Si massaggiò la schiena nel punto in cui si era fatto male durante la colluttazione con Junior Deaver. Non poteva permettersi un altro scontro fisico come quello. Aveva assistito all’esibizione di forza di Michelle Maxwell che spaccava a metà il paletto con una spinta poderosa della gamba, e apparentemente senza sforzo. Era una donna pericolosa. E King, a modo suo, era perfino più pericoloso. Anzi, Sean King era l’unica persona che temeva veramente potesse batterlo. Forse avrebbe dovuto prendere provvedimenti a quel riguardo. E poi forse avrebbe dovuto eliminare anche Michelle Maxwell. Non voleva che quella donna gli desse la caccia, in cerca di vendetta per la morte del suo socio.

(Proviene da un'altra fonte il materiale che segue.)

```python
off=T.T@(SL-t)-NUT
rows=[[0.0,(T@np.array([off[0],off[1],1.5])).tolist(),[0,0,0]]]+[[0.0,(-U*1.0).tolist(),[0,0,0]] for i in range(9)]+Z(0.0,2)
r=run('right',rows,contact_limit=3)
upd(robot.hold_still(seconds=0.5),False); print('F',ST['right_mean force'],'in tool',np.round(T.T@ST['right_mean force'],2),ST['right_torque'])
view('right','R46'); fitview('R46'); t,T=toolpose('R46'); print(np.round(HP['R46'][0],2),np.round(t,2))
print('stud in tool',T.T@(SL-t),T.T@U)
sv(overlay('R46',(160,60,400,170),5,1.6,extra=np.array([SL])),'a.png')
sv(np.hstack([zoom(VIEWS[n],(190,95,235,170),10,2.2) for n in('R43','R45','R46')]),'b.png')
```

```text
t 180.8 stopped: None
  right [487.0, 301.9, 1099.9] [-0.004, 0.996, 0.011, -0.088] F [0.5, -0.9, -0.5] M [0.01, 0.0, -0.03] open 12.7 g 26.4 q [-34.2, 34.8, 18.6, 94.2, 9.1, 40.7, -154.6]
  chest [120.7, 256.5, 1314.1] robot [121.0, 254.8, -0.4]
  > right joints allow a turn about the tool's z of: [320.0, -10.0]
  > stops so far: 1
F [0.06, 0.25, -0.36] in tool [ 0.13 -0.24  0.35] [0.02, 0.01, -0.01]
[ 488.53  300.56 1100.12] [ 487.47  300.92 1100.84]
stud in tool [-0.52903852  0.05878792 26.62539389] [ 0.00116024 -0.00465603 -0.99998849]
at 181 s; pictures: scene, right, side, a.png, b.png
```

Quando l’auto davanti alla sua imboccò un lungo viale d’accesso diretta a un’imponente casa di mattoni in stile coloniale, svoltò in una via secondaria, parcheggiò il camioncino e si calò sugli orecchi un paio di auricolari che fino a quel momento erano rimasti nascosti sotto il cappello da cowboy. Armeggiò con una ricetrasmittente sistemata sul sedile anteriore, trovò la frequenza giusta del trasmettitore nascosto in casa Canney, si appoggiò comodamente allo schienale del sedile e aspettò che iniziasse lo spettacolo.